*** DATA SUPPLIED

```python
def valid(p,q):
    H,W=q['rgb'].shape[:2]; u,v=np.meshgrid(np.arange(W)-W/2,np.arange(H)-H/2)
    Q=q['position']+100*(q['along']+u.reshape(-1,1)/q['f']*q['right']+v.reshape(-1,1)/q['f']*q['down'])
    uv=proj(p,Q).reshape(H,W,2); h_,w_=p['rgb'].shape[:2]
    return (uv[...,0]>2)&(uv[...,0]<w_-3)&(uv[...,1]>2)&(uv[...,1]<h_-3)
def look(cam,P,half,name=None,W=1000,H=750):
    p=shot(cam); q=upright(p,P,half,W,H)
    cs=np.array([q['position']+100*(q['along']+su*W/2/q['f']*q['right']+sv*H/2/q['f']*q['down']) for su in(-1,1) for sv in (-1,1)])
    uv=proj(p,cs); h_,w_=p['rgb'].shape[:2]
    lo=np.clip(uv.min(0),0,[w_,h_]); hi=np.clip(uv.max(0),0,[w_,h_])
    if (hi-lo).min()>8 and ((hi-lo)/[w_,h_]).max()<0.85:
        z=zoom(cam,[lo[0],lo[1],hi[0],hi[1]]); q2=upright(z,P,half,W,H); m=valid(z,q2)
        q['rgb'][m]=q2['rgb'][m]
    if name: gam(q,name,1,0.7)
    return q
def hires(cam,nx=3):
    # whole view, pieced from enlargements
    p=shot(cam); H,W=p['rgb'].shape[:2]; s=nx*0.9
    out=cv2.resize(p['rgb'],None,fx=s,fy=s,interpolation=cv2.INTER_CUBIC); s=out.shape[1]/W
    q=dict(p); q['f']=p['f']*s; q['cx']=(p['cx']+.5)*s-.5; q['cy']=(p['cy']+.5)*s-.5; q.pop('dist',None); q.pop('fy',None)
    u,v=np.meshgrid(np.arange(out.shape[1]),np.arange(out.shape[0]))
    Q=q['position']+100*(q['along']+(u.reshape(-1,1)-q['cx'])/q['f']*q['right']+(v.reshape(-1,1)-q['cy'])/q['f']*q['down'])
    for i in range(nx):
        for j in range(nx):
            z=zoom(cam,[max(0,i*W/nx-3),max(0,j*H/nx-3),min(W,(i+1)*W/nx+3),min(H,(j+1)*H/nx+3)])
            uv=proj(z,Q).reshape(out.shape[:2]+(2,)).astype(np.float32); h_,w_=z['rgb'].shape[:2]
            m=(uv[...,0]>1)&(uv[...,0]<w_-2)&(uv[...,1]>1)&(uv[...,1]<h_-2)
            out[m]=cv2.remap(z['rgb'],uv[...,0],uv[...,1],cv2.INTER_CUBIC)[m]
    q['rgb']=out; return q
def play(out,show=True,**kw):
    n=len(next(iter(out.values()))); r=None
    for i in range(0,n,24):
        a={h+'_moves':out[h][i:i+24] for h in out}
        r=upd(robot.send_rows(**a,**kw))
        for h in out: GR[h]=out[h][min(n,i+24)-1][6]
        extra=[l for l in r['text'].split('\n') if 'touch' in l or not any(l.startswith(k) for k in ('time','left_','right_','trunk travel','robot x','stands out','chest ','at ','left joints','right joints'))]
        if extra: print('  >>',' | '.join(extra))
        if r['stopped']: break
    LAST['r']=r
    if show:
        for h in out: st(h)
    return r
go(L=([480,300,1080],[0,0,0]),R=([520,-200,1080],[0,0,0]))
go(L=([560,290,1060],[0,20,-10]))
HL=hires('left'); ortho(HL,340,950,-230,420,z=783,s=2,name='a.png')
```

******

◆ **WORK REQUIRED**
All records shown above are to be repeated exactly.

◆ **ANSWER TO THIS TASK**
```python
def valid(p,q):
    H,W=q['rgb'].shape[:2]; u,v=np.meshgrid(np.arange(W)-W/2,np.arange(H)-H/2)
    Q=q['position']+100*(q['along']+u.reshape(-1,1)/q['f']*q['right']+v.reshape(-1,1)/q['f']*q['down'])
    uv=proj(p,Q).reshape(H,W,2); h_,w_=p['rgb'].shape[:2]
    return (uv[...,0]>2)&(uv[...,0]<w_-3)&(uv[...,1]>2)&(uv[...,1]<h_-3)
def look(cam,P,half,name=None,W=1000,H=750):
    p=shot(cam); q=upright(p,P,half,W,H)
    cs=np.array([q['position']+100*(q['along']+su*W/2/q['f']*q['right']+sv*H/2/q['f']*q['down']) for su in(-1,1) for sv in (-1,1)])
    uv=proj(p,cs); h_,w_=p['rgb'].shape[:2]
    lo=np.clip(uv.min(0),0,[w_,h_]); hi=np.clip(uv.max(0),0,[w_,h_])
    if (hi-lo).min()>8 and ((hi-lo)/[w_,h_]).max()<0.85:
        z=zoom(cam,[lo[0],lo[1],hi[0],hi[1]]); q2=upright(z,P,half,W,H); m=valid(z,q2)
        q['rgb'][m]=q2['rgb'][m]
    if name: gam(q,name,1,0.7)
    return q
def hires(cam,nx=3):
    # whole view, pieced from enlargements
    p=shot(cam); H,W=p['rgb'].shape[:2]; s=nx*0.9
    out=cv2.resize(p['rgb'],None,fx=s,fy=s,interpolation=cv2.INTER_CUBIC); s=out.shape[1]/W
    q=dict(p); q['f']=p['f']*s; q['cx']=(p['cx']+.5)*s-.5; q['cy']=(p['cy']+.5)*s-.5; q.pop('dist',None); q.pop('fy',None)
    u,v=np.meshgrid(np.arange(out.shape[1]),np.arange(out.shape[0]))
    Q=q['position']+100*(q['along']+(u.reshape(-1,1)-q['cx'])/q['f']*q['right']+(v.reshape(-1,1)-q['cy'])/q['f']*q['down'])
    for i in range(nx):
        for j in range(nx):
            z=zoom(cam,[max(0,i*W/nx-3),max(0,j*H/nx-3),min(W,(i+1)*W/nx+3),min(H,(j+1)*H/nx+3)])
            uv=proj(z,Q).reshape(out.shape[:2]+(2,)).astype(np.float32); h_,w_=z['rgb'].shape[:2]
            m=(uv[...,0]>1)&(uv[...,0]<w_-2)&(uv[...,1]>1)&(uv[...,1]<h_-2)
            out[m]=cv2.remap(z['rgb'],uv[...,0],uv[...,1],cv2.INTER_CUBIC)[m]
    q['rgb']=out; return q
def play(out,show=True,**kw):
    n=len(next(iter(out.values()))); r=None
    for i in range(0,n,24):
        a={h+'_moves':out[h][i:i+24] for h in out}
        r=upd(robot.send_rows(**a,**kw))
        for h in out: GR[h]=out[h][min(n,i+24)-1][6]
        extra=[l for l in r['text'].split('\n') if 'touch' in l or not any(l.startswith(k) for k in ('time','left_','right_','trunk travel','robot x','stands out','chest ','at ','left joints','right joints'))]
        if extra: print('  >>',' | '.join(extra))
        if r['stopped']: break
    LAST['r']=r
    if show:
        for h in out: st(h)
    return r
go(L=([480,300,1080],[0,0,0]),R=([520,-200,1080],[0,0,0]))
go(L=([560,290,1060],[0,20,-10]))
HL=hires('left'); ortho(HL,340,950,-230,420,z=783,s=2,name='a.png')
```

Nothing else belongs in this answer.